Bile acids (BAs) are involved in cholesterol metabolism and facilitate digestion and absorption of dietary lipids. During the last years it became clear that BAs function as signalling molecules in several metabolic pathways. Especially in the liver BAs affect insulin action and thus interfere with glucose homeostasis.

We studied the effects of BAs on stimulus-secretion coupling to test whether BAs directly influence pancreatic beta cell function.
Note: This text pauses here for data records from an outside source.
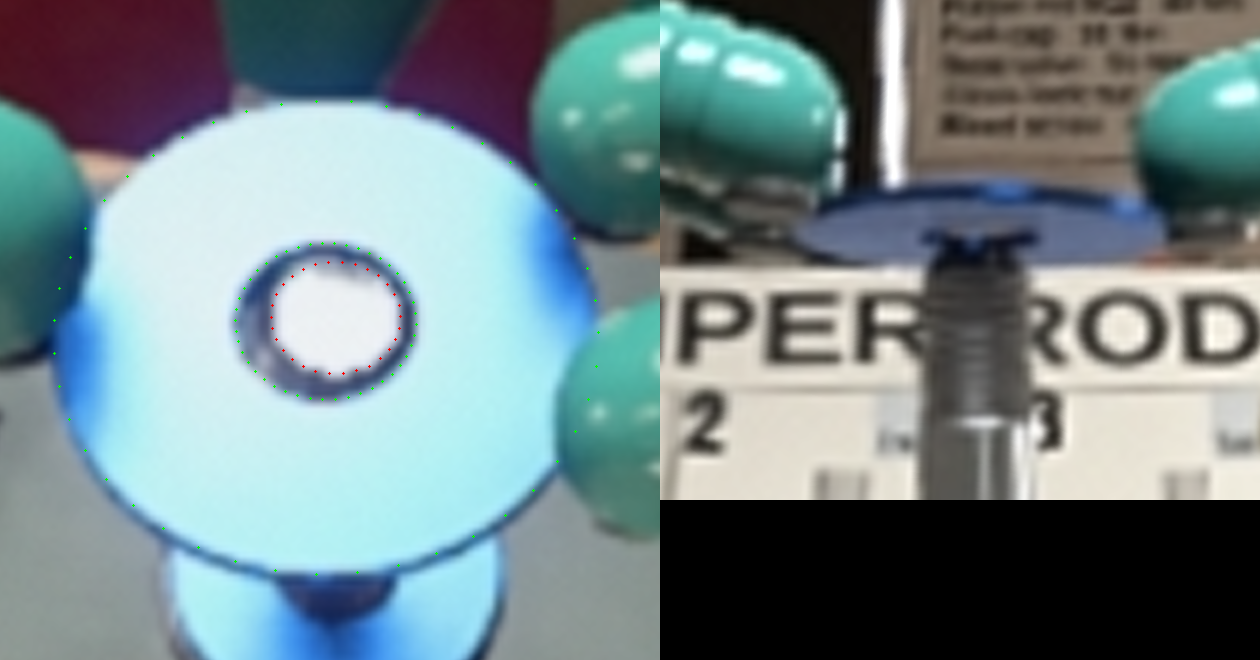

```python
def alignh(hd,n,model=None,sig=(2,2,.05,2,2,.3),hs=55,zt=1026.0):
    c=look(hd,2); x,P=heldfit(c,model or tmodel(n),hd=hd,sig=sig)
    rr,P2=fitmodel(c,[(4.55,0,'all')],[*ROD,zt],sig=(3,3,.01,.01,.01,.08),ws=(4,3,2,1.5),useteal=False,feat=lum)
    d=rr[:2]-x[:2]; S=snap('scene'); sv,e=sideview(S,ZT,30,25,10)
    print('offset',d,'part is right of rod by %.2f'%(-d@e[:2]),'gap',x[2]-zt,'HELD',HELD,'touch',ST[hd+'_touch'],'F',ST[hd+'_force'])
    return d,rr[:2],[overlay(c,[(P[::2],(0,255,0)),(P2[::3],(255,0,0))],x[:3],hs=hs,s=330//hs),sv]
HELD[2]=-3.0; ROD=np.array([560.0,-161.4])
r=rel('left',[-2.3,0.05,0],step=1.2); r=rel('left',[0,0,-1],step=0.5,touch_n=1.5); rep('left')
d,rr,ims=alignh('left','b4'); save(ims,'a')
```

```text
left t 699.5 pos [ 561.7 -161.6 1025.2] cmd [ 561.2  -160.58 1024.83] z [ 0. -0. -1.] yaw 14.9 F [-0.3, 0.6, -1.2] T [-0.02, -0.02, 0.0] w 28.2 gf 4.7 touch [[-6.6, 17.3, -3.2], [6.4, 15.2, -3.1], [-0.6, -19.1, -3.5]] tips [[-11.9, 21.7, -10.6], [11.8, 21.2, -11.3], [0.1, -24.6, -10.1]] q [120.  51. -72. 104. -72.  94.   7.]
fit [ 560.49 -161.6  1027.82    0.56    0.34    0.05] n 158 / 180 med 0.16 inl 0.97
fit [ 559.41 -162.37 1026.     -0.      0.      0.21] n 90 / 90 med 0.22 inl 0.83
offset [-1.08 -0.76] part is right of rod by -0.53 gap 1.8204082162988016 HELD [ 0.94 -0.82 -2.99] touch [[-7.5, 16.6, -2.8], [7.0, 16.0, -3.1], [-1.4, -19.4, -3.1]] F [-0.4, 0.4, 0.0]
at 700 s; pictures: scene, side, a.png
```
Taurochenodeoxycholic acid (Ta) at a low concentration (500 nM) yielded a significant increase of the cytosolic Ca²⁺ concentration ([Ca²⁺]_c) (239% 56%, n=9, p<0,05) in isolated islet cells perifused with 15 mM glucose. In addition, Ta (10 mM) induced oscillations in [Ca²⁺]_c (n=5) at a sub-threshold glucose concentration (5 mM). Experiments with the SERCA blocker thapsigargin did not affect the Ta-induced rise in [Ca²⁺]_c (n=5), but the L-type Ca²⁺ channel blocker nifedipine completely suppressed it (n=4). This denotes that Ta activates Ca²⁺ influx. To analyse the mechanism underlying the Ta-induced rise in [Ca²⁺]_c we tested the influence of Ta on the membrane potential (Vm). Decreasing the glucose concentration from 10 mM to 6 mM hyperpolarized Vm and action potentials ceased. The subsequent addition of Ta (10 mM) depolarized Vm and action potentials reappeared (n=8, p<0,001). Since BAs are ligands of the nuclear farnesoid X receptor (FXR), we tested whether the effects of Ta on beta cell stimulus-secretion coupling are mediated by this receptor. The specific FXR agonist GW4064 had very similar effects as Ta and acted in the same concentration range. GW4064 (500 nM) increased [Ca²⁺]_c (197% 19%, n=13, p<0,001) at a supra-threshold glucose concentration (15 mM). The stimulating effects of Ta and GW4064 on [Ca²⁺]_c (15 mM glucose) could be blocked by the FXR antagonist guggulsterone (n=9 and n=5, respectively). Similar to Ta, GW4064 (10 mM) induced action potentials at a sub-threshold glucose concentration (6–7 mM) (n=7).

We conclude that BAs at physiologic concentrations interfere with stimulus-secretion coupling pointing to a new signalling pathway in beta cells possibly mediated by the FXR receptor.